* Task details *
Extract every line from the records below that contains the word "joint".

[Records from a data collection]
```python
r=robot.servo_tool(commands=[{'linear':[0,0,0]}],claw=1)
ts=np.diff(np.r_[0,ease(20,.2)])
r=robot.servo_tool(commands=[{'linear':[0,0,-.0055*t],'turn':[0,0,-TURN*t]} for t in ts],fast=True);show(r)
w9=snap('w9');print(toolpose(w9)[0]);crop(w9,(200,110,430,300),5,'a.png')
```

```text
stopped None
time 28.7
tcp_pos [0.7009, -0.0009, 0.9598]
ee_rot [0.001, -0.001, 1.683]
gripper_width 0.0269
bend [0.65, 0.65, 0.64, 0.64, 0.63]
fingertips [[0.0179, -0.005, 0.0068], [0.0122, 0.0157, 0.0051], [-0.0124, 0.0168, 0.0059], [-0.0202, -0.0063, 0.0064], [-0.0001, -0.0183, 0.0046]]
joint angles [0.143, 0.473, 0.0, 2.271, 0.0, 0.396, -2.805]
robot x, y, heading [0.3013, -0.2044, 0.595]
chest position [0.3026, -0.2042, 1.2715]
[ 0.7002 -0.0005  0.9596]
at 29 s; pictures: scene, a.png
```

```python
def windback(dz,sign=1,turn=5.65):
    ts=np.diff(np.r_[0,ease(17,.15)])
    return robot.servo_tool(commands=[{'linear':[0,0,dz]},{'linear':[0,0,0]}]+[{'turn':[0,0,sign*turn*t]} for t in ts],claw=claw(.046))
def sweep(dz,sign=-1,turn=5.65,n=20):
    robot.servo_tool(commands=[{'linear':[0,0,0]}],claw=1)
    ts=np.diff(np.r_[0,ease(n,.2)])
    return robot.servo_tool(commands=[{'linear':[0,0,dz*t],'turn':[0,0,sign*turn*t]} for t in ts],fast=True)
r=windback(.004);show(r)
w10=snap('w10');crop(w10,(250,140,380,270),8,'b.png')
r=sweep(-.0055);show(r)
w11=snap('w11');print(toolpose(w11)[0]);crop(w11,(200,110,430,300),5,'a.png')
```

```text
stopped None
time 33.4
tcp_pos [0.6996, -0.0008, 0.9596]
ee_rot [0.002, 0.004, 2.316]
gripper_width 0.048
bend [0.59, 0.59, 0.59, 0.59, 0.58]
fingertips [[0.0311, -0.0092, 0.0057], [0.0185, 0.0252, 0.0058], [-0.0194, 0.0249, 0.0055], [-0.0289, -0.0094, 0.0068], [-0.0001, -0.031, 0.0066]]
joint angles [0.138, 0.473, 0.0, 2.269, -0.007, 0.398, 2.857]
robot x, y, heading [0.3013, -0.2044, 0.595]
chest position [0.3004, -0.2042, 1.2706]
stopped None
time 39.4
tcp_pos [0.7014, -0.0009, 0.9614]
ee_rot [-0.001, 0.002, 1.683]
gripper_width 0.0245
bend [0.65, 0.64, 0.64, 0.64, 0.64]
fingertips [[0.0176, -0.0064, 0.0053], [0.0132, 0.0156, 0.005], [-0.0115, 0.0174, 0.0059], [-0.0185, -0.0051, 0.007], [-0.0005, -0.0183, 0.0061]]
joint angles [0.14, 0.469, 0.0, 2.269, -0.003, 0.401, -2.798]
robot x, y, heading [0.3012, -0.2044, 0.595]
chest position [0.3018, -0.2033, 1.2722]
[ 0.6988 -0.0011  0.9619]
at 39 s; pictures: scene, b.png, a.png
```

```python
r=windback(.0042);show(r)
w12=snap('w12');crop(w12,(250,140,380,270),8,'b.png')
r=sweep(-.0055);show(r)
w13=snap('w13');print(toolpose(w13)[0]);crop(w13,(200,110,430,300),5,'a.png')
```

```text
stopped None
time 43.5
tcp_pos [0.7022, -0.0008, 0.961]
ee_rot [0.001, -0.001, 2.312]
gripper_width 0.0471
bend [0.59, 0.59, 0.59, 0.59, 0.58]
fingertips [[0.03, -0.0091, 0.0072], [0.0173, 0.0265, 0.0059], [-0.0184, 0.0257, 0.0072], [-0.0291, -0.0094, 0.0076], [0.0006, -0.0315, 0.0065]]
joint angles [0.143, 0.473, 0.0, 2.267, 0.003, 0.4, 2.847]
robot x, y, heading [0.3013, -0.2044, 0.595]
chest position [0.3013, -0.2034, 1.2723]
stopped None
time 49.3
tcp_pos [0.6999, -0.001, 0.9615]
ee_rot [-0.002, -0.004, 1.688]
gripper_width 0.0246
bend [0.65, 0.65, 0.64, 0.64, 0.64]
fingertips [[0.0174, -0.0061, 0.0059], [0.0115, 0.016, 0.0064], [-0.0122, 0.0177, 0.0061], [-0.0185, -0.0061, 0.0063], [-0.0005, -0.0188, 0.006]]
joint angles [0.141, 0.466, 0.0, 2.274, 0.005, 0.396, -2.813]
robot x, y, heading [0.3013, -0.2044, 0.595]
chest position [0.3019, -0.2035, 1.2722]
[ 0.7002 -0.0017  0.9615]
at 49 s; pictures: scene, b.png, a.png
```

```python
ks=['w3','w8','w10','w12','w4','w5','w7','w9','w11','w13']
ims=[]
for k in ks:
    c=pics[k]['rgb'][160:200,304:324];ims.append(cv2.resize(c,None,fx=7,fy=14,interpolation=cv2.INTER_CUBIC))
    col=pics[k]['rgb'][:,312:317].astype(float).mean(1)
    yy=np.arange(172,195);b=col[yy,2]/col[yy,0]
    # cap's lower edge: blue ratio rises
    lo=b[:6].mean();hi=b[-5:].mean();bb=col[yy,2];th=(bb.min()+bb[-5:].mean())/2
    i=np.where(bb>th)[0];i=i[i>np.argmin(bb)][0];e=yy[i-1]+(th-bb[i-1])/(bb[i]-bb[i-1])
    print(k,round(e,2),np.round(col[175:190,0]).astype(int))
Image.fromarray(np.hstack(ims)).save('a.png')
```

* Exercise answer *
joint angles [0.143, 0.473, 0.0, 2.271, 0.0, 0.396, -2.805]
joint angles [0.138, 0.473, 0.0, 2.269, -0.007, 0.398, 2.857]
joint angles [0.14, 0.469, 0.0, 2.269, -0.003, 0.401, -2.798]
joint angles [0.143, 0.473, 0.0, 2.267, 0.003, 0.4, 2.847]
joint angles [0.141, 0.466, 0.0, 2.274, 0.005, 0.396, -2.813]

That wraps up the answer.